When the going gets tough, the ’smart money’ gets going—straight for the exits. Major asset managers slashed their spot Bitcoin ETF exposure by nearly half after Q1’s price plunge, proving once again that institutional ’conviction’ lasts exactly as long as the bull run does.

Funny how those ’long-term hodl’ strategies vanish when portfolios start bleeding. Maybe next time they’ll wait more than 90 days before declaring crypto winter?

Institutional investors shift their Bitcoin ETF holdings

Not only hedge funds — public pension funds, too, re-evaluated their stakes. State of Wisconsin Investment Board (SWIB), among the first institutional investors to buy spot Bitcoin ETFs, sold the whole of its 6 million shares position in IBIT in Q1 2025. That followed a huge bet on Bitcoin in early 2024.

In contrast, Brown University quietly entered the crypto investment space with a surprising move, purchasing approximately $4.9 million worth of shares in BlackRock’s iShares Bitcoin Trust (IBIT), according to a filing dated March 31. The Ivy League institution joins a growing number of educational endowments exploring digital assets as part of broader portfolio diversification and risk mitigation strategies.

Meanwhile, sovereign wealth funds are a fickle source. Mubadala Investment Company in Abu Dhabi increased its Bitcoin holdings. It now holds over 8.7 million IBIT shares, worth $408.5 million. This indicates that a few long-term institutions still see Bitcoin as an asset class, even through short-term fluctuation.
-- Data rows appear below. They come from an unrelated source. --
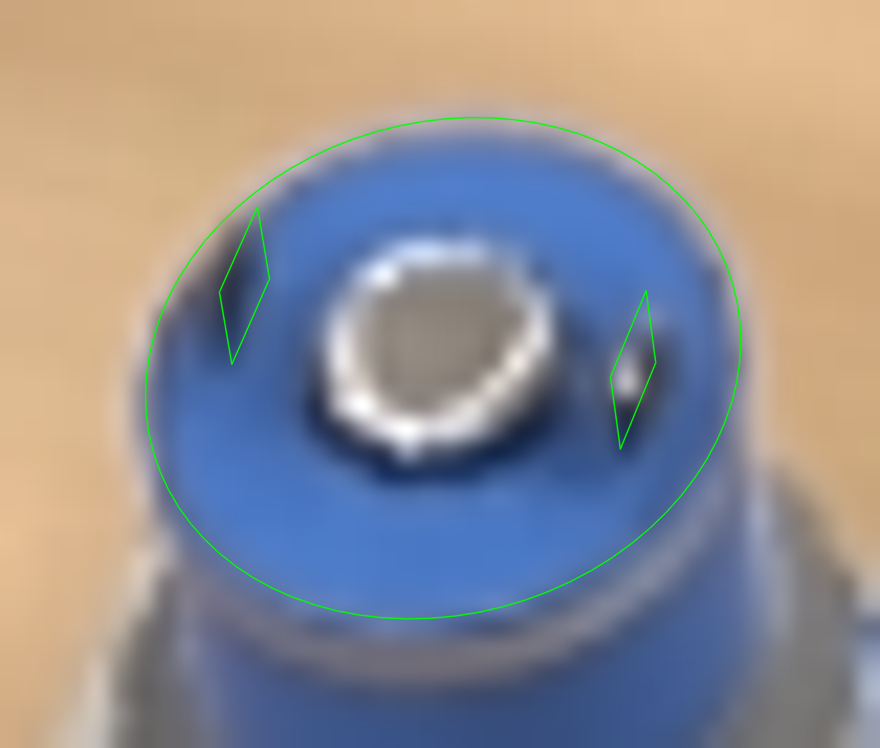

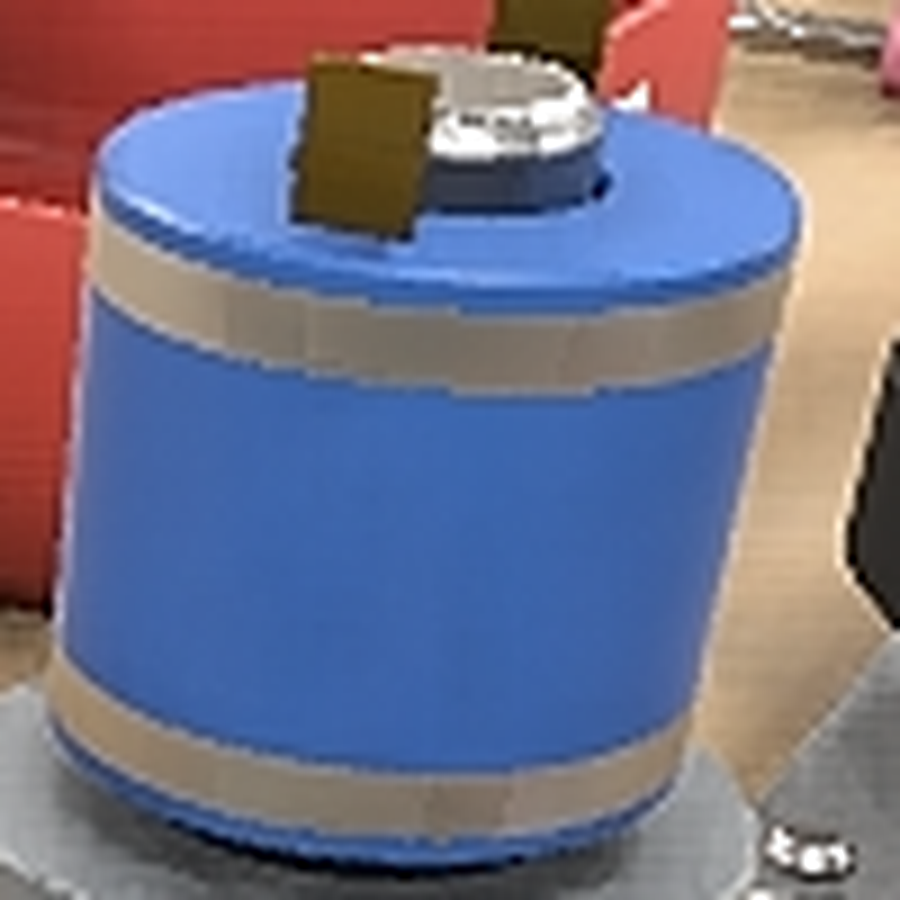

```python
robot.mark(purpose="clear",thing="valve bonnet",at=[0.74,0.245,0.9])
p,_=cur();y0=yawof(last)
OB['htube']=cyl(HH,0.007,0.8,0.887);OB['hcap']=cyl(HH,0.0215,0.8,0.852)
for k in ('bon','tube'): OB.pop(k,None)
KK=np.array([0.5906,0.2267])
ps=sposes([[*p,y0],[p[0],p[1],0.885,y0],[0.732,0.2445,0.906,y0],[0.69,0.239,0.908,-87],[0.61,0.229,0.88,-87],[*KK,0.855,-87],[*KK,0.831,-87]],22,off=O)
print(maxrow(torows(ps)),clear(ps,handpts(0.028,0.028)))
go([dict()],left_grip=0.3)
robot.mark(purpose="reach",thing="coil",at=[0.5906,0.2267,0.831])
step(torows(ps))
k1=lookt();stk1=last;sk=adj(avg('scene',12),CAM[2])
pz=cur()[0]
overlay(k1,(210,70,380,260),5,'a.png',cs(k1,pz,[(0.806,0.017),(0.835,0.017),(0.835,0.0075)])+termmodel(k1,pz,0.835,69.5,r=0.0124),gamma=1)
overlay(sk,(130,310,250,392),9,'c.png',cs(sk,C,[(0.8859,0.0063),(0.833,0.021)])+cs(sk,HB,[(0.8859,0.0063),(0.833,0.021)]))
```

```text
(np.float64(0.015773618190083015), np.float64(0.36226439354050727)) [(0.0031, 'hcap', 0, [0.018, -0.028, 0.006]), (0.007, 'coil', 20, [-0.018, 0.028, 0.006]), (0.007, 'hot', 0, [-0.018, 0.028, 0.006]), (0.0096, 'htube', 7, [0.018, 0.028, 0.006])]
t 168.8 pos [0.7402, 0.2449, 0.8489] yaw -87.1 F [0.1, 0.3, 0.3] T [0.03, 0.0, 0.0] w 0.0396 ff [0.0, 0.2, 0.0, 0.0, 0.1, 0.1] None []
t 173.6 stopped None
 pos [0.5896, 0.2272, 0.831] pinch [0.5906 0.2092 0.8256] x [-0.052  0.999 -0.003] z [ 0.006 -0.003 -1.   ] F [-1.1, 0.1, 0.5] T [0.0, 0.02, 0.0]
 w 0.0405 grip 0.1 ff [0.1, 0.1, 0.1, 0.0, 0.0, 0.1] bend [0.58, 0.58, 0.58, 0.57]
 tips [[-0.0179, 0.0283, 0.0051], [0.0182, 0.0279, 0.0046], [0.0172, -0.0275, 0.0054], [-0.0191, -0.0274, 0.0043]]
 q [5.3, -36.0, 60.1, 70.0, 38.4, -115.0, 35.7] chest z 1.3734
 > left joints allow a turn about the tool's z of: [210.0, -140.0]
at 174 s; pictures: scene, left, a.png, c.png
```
Financial advisors signal continued interest

As hedge funds retreat, other classes of investors are slowly moving in. Some financial advisers and wealth managers held or added a bit to their spot Bitcoin ETF exposure in Q1.

Hightower Advisors, for one, announced combined holdings of roughly $68 million in various Bitcoin funds. The firm has also hinted for years at the desire to provide clients with a way to invest in digital assets through regulated products such as an ETF.

Matt Hougan of Bitwise thinks this could be a gradual but transformational move.

He said that what he WOULD be looking for most is whether, once all the data is available, more financial advisory firms begin to enter the market. He added that the wave of adoption is a slow-moving train, but it is steadily gaining momentum.

That shift in direction indicates that while the first wave of whirlwind excitement around spot Bitcoin ETFs wanes, that second wave (from advisors and retail) is still just getting started.

This stance feels justified in the light of recent data. In early May, BlackRock’s IBIT is said to have seen the highest single-day outflows ever reported. The fund lost over $36 million in a single trading session.

That was one of the largest daily outflows since the ETF’s inception and came as global regulatory attention and interest in crypto coins continued to wane.

Nevertheless, the total AUM in all US-listed spot Bitcoin ETFs remains at over $40 billion—indicating that institutional interest, although cooling, is not disappearing.